Yeah, you’re right. I didn’t treat Peter right. I haven’t heard from him and I haven’t contacted him, either. Probably a bit late now. It’s been a week. I’ll remember to be better next time.
This week has been a struggle for me. Tonight I am going ahead with my 90 min massage even though I’m out of insurance benefits and will have to cover the whole cost myself. Then I’m going to Centered Singles Jolly Java meeting. A Christian get-together sponsored by Center Street Church. Many of my friends from Calgary Christian Singles are also members of Centered Singles. Don’t know if anyone I know is going tonight or not, but doesn’t matter. Chance for me to meet new people.
So…… job update…..
Option 1: Had the interview I wanted Wednesday. The project manager is super nice. He said he hires for attitude over skills (which is what I figured from talking with him over the phone) – meaning he’ll hire people good to work with and it should be a good project. Interview went well. He said he needed me yesterday. HOWEVER….. the position he wants to put me in isn’t funded till a couple months from now. I didn’t quite understand if it would be funded end of March or September. Anyway……. Hal said he needs the position moved up and if he can move it up, he’ll hire me. So Hal would hire me, just got to get a time frame. I MIGHT…. MIGHT have some temporary work that could fill in the gap. Hal said he would have a conversation with the powers that be on his job yesterday and see what he could do. I was to call him today about it. I did, but he didn’t answer. I’ll call him first thing Monday morning. Still waiting.
Option 2: Joe, my Worley manager, is having a conversation with Ken, Keyera lead, Tuesday about some contract work Keyera wants Worley to do and I have the skills to do it and would 90% get the position if the contract goes through. I understand my conversation with Ken a week ago spawned a phone call with Joe and Ken will be meeting with Joe for a second conversation in Feb for additional contract work. But Joe said those contract(s) won’t be in place till end of Feb at the earliest, if he can get Worley to agree with the contract. The Worley people in Calgary are all about money, money, money and don’t particularly care about their employees or their clients. Joe may have problems getting Worley to agree to a smaller contract that doesn’t bring in big bucks. Still waiting.

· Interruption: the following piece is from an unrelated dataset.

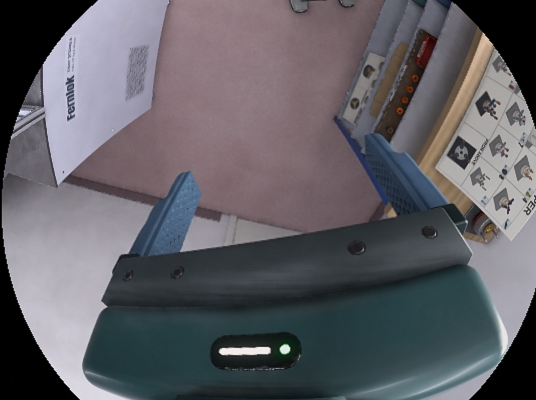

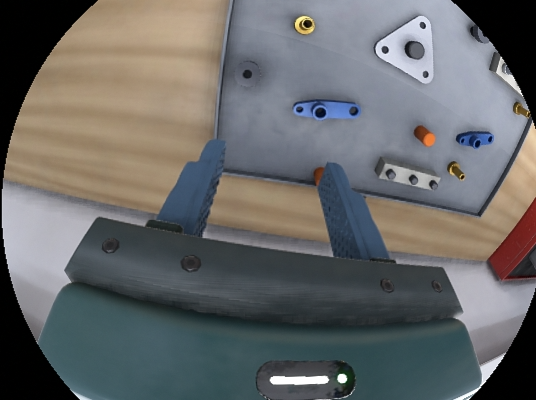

Option 3: I’ve worked for many years with the lady that oversees all the turnover database work globally for Worley. She and I both report to the same lead in Houston. She called me saying there’s an immediate position in Louisiana and some upcoming options in Texas. She also needs someone to travel globally (New Zealand, Australia, where else did she say) to train. That’s what I joined her team to do two years ago then it all fell apart. Those positions would mean I would lose my Canadian permanent residency and my dual citizenship. She indicated she could wait on the travel training till I got my citizenship, but that won’t be till next October. On hold.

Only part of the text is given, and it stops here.